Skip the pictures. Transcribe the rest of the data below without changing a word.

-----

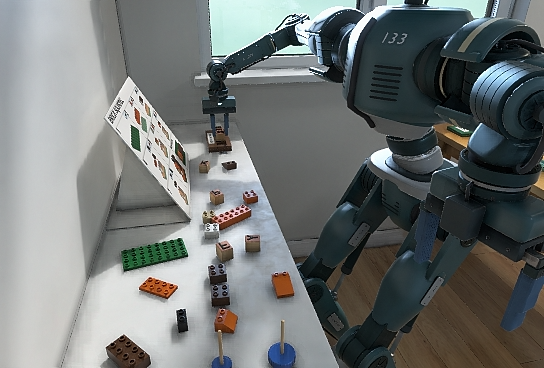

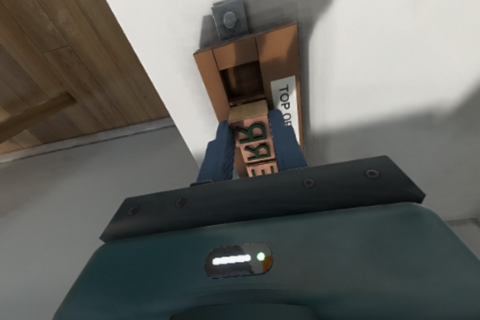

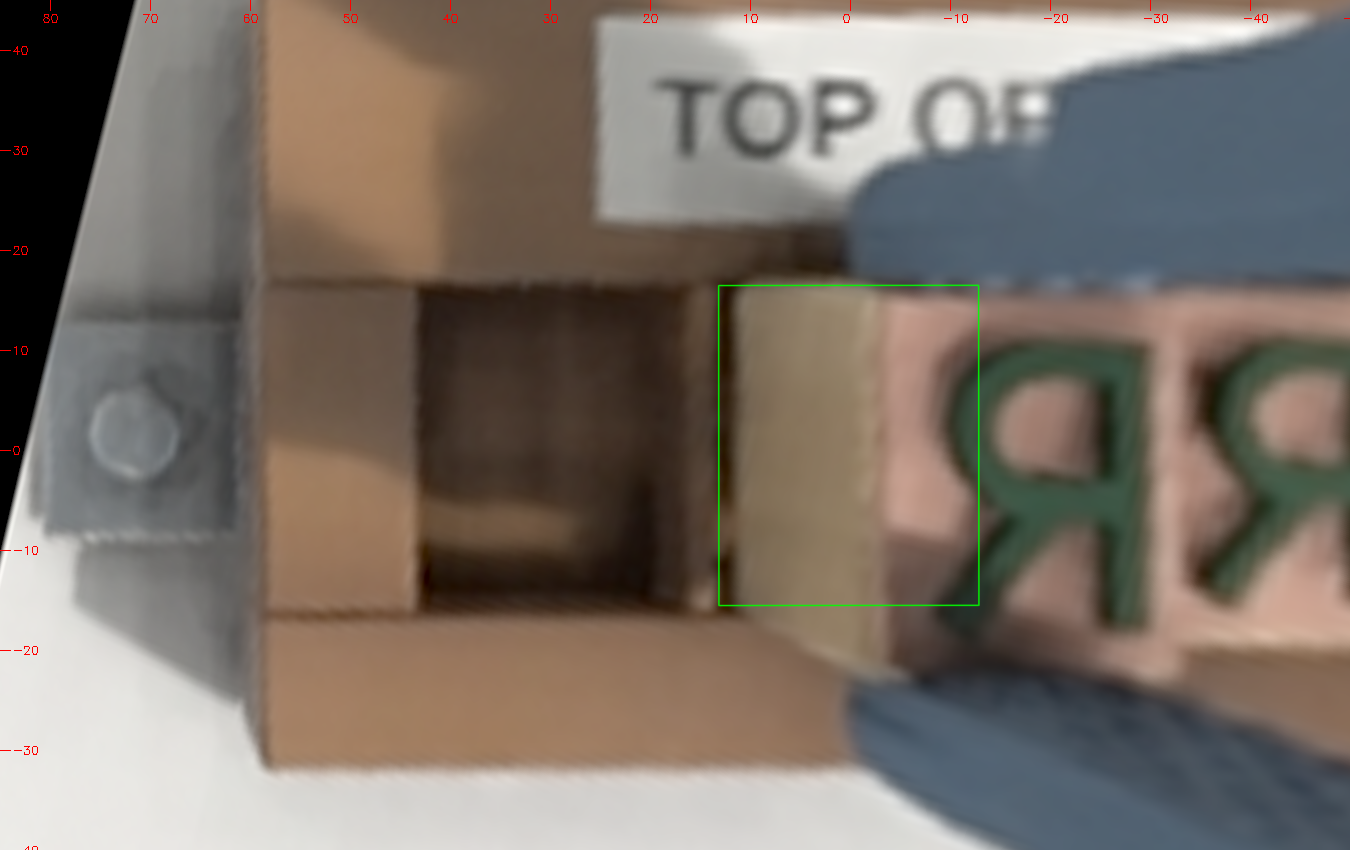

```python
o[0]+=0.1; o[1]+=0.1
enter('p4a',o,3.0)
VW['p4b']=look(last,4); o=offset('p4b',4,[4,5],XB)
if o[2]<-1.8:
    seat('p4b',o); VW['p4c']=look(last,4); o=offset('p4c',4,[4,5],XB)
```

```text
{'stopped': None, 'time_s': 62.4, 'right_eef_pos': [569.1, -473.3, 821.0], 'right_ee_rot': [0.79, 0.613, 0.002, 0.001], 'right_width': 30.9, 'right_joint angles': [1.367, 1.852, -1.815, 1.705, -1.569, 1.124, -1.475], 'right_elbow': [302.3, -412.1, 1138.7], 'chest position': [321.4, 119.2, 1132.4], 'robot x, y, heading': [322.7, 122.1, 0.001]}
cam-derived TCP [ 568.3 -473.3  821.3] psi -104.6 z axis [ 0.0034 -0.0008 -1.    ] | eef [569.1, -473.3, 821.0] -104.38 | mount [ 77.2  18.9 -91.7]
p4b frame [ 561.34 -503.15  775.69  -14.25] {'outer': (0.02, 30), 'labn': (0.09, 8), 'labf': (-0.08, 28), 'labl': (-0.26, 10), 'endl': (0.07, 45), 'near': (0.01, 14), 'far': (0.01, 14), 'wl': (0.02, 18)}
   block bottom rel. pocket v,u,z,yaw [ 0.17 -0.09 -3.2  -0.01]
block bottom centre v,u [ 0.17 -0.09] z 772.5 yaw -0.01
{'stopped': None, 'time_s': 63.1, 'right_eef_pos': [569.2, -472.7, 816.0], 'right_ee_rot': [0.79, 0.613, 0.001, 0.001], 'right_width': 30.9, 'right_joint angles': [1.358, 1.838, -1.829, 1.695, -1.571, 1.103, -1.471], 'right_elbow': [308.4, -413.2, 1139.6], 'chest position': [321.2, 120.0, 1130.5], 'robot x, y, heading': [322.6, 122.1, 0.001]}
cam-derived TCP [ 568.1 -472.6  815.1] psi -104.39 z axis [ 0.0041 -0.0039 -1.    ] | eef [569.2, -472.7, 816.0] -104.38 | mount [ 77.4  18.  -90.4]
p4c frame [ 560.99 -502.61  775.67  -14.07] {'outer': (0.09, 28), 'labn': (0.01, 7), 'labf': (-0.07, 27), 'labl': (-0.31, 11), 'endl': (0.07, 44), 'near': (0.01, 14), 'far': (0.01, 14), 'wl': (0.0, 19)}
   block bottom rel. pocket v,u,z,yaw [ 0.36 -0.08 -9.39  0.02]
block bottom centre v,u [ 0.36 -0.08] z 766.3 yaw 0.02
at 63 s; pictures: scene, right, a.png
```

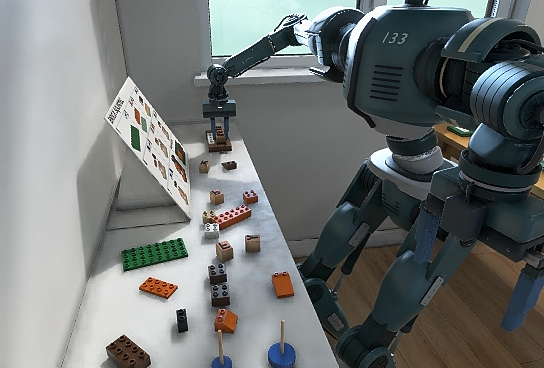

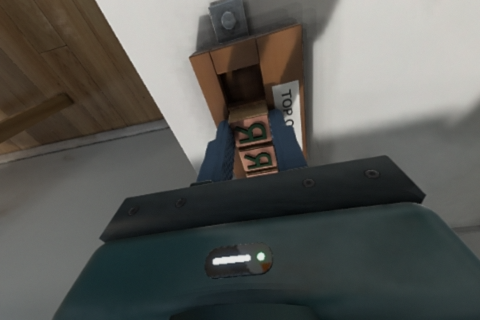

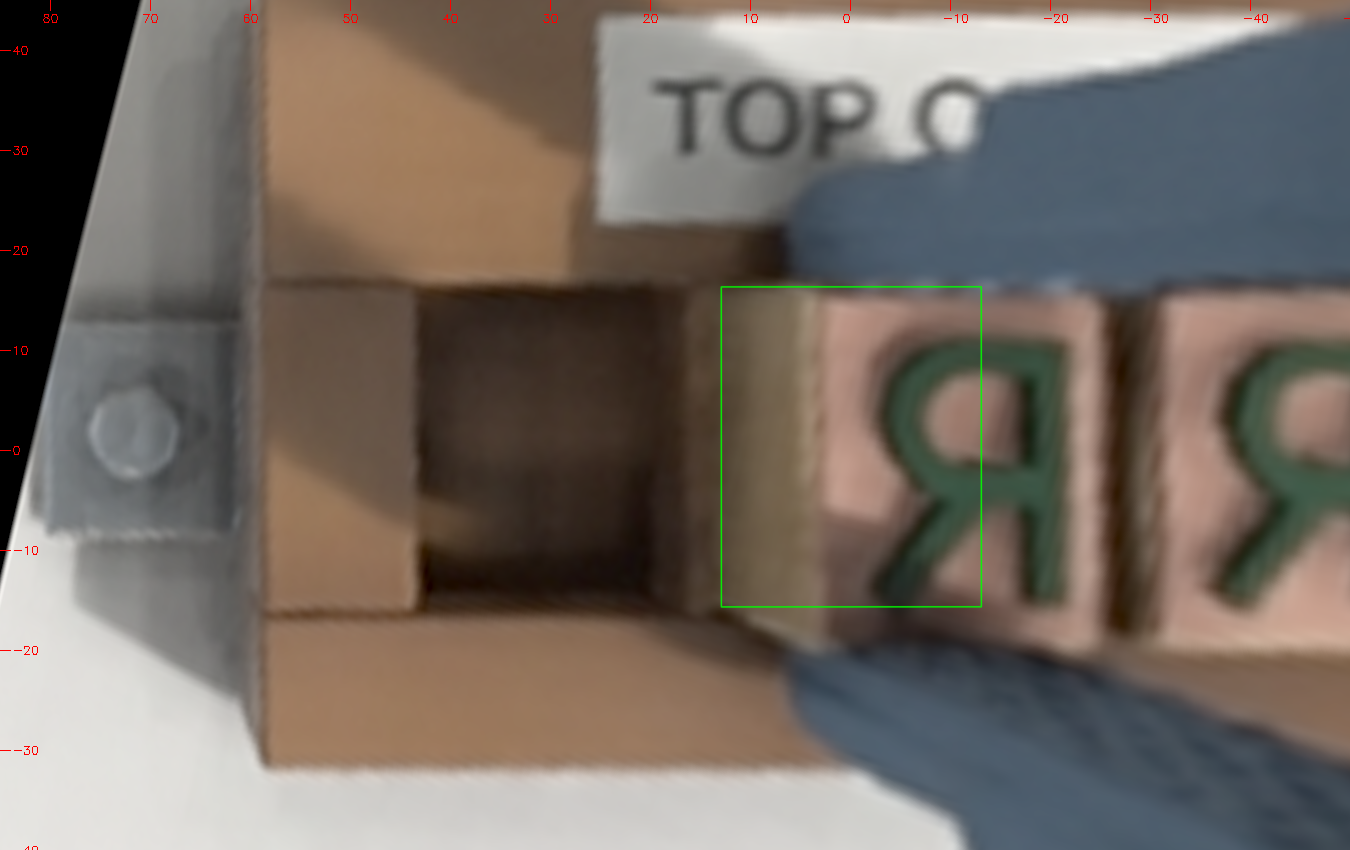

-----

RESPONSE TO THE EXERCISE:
```python
o[0]+=0.1; o[1]+=0.1
enter('p4a',o,3.0)
VW['p4b']=look(last,4); o=offset('p4b',4,[4,5],XB)
if o[2]<-1.8:
    seat('p4b',o); VW['p4c']=look(last,4); o=offset('p4c',4,[4,5],XB)
```

```text
{'stopped': None, 'time_s': 62.4, 'right_eef_pos': [569.1, -473.3, 821.0], 'right_ee_rot': [0.79, 0.613, 0.002, 0.001], 'right_width': 30.9, 'right_joint angles': [1.367, 1.852, -1.815, 1.705, -1.569, 1.124, -1.475], 'right_elbow': [302.3, -412.1, 1138.7], 'chest position': [321.4, 119.2, 1132.4], 'robot x, y, heading': [322.7, 122.1, 0.001]}
cam-derived TCP [ 568.3 -473.3  821.3] psi -104.6 z axis [ 0.0034 -0.0008 -1.    ] | eef [569.1, -473.3, 821.0] -104.38 | mount [ 77.2  18.9 -91.7]
p4b frame [ 561.34 -503.15  775.69  -14.25] {'outer': (0.02, 30), 'labn': (0.09, 8), 'labf': (-0.08, 28), 'labl': (-0.26, 10), 'endl': (0.07, 45), 'near': (0.01, 14), 'far': (0.01, 14), 'wl': (0.02, 18)}
   block bottom rel. pocket v,u,z,yaw [ 0.17 -0.09 -3.2  -0.01]
block bottom centre v,u [ 0.17 -0.09] z 772.5 yaw -0.01
{'stopped': None, 'time_s': 63.1, 'right_eef_pos': [569.2, -472.7, 816.0], 'right_ee_rot': [0.79, 0.613, 0.001, 0.001], 'right_width': 30.9, 'right_joint angles': [1.358, 1.838, -1.829, 1.695, -1.571, 1.103, -1.471], 'right_elbow': [308.4, -413.2, 1139.6], 'chest position': [321.2, 120.0, 1130.5], 'robot x, y, heading': [322.6, 122.1, 0.001]}
cam-derived TCP [ 568.1 -472.6  815.1] psi -104.39 z axis [ 0.0041 -0.0039 -1.    ] | eef [569.2, -472.7, 816.0] -104.38 | mount [ 77.4  18.  -90.4]
p4c frame [ 560.99 -502.61  775.67  -14.07] {'outer': (0.09, 28), 'labn': (0.01, 7), 'labf': (-0.07, 27), 'labl': (-0.31, 11), 'endl': (0.07, 44), 'near': (0.01, 14), 'far': (0.01, 14), 'wl': (0.0, 19)}
   block bottom rel. pocket v,u,z,yaw [ 0.36 -0.08 -9.39  0.02]
block bottom centre v,u [ 0.36 -0.08] z 766.3 yaw 0.02
at 63 s; pictures: scene, right, a.png
```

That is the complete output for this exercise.